In situ X-ray diffraction (XRD) was used to explain the nucleation and crystal growth kinetics of Cs0 and Cs5 THP wet films upon post-annealing treatment (Fig. 1c). Whereas the Cs0 wet film exhibited only sharp (110) and (220) peaks assigned to 3D FASnI3 (Supplementary Fig. 7a), the Cs5 wet film displayed both 3D perovskite peaks and the premature formation of 2D perovskite (n = 2), where n refers to the layer number of corner-sharing octahedra, indicating the presence of 2D perovskite nuclei in the shallow surface region immediately after spin-coating (Fig. 1d). In the Cs0 wet film, 2D perovskites (n = 1 and 2) appeared progressively upon thermal annealing after 10 min. The uneven 2D phase distribution with different n values can be attributed to the delayed nucleation of 2D perovskites during the top-down crystallization with solvent evaporation, along with the gradient depletion of FA+ cations and supersaturated PEA+ cations. By contrast, the steadily increasing XRD peak intensities at 4.2, 8.2 and 12.4° (corresponding to the 002, 004 and 006 planes, respectively) indicate the homogeneous growth of 2D perovskite (n = 2) domains across the Cs5 film. Benefiting from the crystal template effect of 2D perovskites33,34,35,36,37, the Cs5 film showed improved crystallinity with suppressed structural defects, as indicated by the 3D perovskite peaks with enhanced intensities and reduced full-width at half-maximum (FWHM) values (Fig. 1e and Supplementary Fig. 7b,c). Notably, there is no peak splitting at ~14°, suggesting the absence of the CsSnI3 phase impurity during crystallization. The dominant XRD peaks of both the 2D and 3D perovskites are rightshifted to higher angles with increased Cs ratios, indicating reduced lattice spacing from the cation substitution of FA+ for Cs+ in both 2D (n = 2) and 3D perovskite crystal phases (Supplementary Fig. 7d,e). However, the excessive incorporation of Cs+ induces a higher order of lattice mismatch for disoriented growth of the perovskite crystals, causing the reduced crystallinity of the Cs10 film.

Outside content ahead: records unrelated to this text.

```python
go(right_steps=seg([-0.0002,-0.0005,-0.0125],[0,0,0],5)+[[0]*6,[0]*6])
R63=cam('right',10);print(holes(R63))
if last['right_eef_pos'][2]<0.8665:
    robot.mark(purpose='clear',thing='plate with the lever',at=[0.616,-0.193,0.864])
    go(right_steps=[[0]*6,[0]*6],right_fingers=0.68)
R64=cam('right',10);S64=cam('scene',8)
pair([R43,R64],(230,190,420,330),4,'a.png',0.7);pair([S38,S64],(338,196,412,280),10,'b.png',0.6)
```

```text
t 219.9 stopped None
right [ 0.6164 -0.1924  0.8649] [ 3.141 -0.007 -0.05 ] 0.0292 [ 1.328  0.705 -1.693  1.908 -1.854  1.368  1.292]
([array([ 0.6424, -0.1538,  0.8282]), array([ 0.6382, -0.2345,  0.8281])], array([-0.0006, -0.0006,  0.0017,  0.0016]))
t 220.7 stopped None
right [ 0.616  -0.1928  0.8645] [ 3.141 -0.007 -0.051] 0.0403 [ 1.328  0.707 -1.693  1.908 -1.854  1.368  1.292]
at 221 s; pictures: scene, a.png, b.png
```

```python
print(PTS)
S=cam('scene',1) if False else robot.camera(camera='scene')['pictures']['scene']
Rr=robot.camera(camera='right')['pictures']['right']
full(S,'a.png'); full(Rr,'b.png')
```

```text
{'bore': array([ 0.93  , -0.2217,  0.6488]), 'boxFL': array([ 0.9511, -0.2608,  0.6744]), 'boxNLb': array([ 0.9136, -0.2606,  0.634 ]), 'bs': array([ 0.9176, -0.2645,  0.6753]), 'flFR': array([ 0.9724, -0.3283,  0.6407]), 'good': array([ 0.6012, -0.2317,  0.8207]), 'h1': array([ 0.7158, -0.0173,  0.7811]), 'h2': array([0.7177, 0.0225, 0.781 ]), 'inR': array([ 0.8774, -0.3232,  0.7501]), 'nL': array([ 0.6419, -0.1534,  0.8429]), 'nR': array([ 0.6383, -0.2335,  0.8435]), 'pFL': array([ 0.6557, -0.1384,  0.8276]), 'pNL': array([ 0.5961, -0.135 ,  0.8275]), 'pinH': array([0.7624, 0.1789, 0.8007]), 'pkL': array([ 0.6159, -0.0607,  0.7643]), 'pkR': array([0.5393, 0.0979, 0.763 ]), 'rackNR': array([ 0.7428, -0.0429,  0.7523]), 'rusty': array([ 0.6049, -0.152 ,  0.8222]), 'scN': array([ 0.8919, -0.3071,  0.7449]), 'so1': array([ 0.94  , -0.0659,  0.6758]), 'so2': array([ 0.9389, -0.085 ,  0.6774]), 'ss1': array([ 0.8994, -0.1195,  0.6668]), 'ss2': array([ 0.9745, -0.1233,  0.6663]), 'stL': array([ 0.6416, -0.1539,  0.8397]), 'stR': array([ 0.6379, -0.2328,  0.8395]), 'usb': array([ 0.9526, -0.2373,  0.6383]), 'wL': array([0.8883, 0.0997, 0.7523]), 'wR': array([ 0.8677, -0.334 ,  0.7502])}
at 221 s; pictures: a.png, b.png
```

Phase distribution and crystal orientation

Grazing-incidence wide-angle X-ray scattering (GIWAXS) is used to resolve the final microstructure of the perovskite films. Varying the incident angle adjusts X-ray penetration and scattering depths (Supplementary Fig. 8), enabling semi-quantitative depth profiles of the Cs0 and Cs5 films to be developed. In the control Cs0 sample, the absence of 2D perovskite diffraction spots at small grazing angles (that is, within 3–35 nm of the top surface) and their gradual appearance with increased penetration depth (~90–330 nm) confirms that 2D perovskite scattering domains tend to reside preferentially deep within the bulk film towards the buried interface (Fig. 2a and Supplementary Fig. 9). By stark contrast, pronounced 2D perovskite Bragg spots are observed throughout the Cs5 film sample at all grazing angles, emerging from the top surface to deep within the bulk film, revealing the formation of a well-distributed 2D/3D perovskite heterostructure. An azimuthal analysis of the (110) scattering plane at different X-ray scattering depths indicates that the presence of 2D perovskite segments at the shallow surface induces an improved out-of-plane orientation of the 3D perovskite crystals, as shown by the narrower azimuthal FWHM values across the Cs5 film (Fig. 2b,c). Consistent with the previous XRD result, the excessive incorporation of Cs+ induces a lattice-mismatch effect for increased disorientation of the 3D perovskite grains, as reflected via the Debye–Scherrer rings in the 2D GIWAXS patterns of Cs10 film with much higher azimuthal FWHM values (Supplementary Fig. 10). Benefiting from enhanced crystallinity and orientation, the Cs5 film shows a compact and dense surface morphology with negligible pinholes (Supplementary Fig. 11).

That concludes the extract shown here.